Hi All,
The first time I read the Narnia series was as a child of about 8 or so, I had no idea it was supposed to be an allegory about Christ. To me it was just an entertaining fantasy tale not terribly different from the Hobbit which I read at about the same time.
Funny isn't it? For some reason this quaint tale of fawns and lions and the eventual triumph of good over evil, is supposed to be a potentially dangerous and corrupting influence, so dangerous that our children must not be permitted to read it.

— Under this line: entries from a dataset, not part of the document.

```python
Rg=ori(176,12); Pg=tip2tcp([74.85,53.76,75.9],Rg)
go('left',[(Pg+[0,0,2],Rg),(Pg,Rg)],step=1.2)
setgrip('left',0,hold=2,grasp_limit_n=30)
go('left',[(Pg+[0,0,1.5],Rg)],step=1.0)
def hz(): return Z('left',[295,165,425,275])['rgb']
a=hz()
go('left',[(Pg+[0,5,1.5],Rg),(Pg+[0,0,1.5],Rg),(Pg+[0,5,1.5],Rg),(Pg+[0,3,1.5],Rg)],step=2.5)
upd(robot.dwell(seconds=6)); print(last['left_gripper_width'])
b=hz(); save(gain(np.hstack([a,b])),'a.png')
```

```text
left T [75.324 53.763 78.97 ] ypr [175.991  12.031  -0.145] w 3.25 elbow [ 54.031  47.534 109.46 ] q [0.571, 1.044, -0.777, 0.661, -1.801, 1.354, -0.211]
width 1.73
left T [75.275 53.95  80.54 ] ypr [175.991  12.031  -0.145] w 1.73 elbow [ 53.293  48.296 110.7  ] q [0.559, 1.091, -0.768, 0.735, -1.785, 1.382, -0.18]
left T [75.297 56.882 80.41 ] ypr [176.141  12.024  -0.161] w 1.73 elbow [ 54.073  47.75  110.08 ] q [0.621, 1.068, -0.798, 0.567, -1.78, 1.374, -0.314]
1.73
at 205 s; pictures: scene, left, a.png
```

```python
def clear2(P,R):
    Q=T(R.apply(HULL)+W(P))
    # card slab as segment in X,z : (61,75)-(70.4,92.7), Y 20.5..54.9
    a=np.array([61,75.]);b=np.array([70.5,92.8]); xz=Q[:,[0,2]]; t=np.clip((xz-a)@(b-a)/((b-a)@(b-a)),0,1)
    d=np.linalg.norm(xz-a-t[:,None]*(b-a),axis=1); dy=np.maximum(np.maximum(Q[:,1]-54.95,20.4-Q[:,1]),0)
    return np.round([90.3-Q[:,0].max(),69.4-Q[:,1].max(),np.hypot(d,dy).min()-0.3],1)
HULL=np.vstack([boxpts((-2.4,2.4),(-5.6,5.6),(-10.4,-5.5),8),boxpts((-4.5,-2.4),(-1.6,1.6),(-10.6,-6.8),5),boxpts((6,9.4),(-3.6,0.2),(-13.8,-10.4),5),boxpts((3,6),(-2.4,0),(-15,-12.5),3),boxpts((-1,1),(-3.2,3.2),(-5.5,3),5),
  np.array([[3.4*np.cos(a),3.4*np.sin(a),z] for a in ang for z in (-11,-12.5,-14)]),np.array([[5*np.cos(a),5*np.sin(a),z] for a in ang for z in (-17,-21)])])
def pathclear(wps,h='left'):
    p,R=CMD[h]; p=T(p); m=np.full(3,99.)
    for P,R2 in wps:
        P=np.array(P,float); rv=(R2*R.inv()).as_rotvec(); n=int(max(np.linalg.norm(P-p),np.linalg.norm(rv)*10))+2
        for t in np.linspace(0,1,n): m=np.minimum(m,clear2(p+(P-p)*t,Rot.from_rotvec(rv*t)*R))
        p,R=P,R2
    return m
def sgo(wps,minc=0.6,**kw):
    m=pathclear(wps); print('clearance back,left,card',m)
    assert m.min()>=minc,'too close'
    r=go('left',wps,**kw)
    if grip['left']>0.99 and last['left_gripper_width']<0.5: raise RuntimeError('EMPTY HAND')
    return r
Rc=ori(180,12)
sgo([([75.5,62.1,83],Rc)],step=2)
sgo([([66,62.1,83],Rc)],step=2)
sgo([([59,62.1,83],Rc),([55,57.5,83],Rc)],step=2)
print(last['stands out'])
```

On the other hand, it was fine and laudable when as part of our 10th grade English Curriculum I was assigned the book "Native Son". I remember gleefully reading a couple of extracts from it to my mother, in which the protagonist, Bigger, first smothers his employers daughter with a pillow and then attempts to destroy the body, and follows this up by graphically bashing his girlfriends brains out with a brick. My parents were horrified and couldn't believe that I had been assigned such a book by a school, the administration maintained it was "a great American novel" and that I needed to be exposed to these things in order to properly mold my character. Thus followed several years of reading novels either existentialist or nihilist in their philosophy, and always teaching the same message of the purposelessness and despair of existance, that morals were, after all, relative and finally meaningless, and counseling one to either rage against the system, or simply commit suicide.
What a wonderful society we are building. Naked Lunch and The Plague get two thumbs up, but Narnia must be legally removed from the curricula as potentially harmful to young minds. Looks like we approve of always winter and never Christmas here too. Watch out kids, Maugrim and his secret police are coming to make sure you don't hear about Aslan.